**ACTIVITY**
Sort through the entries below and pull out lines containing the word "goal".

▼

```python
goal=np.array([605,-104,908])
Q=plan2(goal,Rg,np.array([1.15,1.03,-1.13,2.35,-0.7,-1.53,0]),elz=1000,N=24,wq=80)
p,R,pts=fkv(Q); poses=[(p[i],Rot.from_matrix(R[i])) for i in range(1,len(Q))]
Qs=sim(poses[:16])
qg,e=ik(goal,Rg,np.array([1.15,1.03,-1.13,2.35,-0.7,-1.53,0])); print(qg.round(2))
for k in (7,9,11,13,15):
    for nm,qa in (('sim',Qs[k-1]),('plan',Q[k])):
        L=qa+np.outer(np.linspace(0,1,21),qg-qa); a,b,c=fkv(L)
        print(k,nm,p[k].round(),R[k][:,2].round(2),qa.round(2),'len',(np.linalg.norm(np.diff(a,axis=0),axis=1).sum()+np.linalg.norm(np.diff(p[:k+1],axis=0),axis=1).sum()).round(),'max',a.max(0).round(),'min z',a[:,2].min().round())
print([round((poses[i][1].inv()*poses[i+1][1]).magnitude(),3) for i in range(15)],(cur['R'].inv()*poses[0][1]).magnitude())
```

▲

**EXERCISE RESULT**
goal=np.array([605,-104,908])
Q=plan2(goal,Rg,np.array([1.15,1.03,-1.13,2.35,-0.7,-1.53,0]),elz=1000,N=24,wq=80)
qg,e=ik(goal,Rg,np.array([1.15,1.03,-1.13,2.35,-0.7,-1.53,0])); print(qg.round(2))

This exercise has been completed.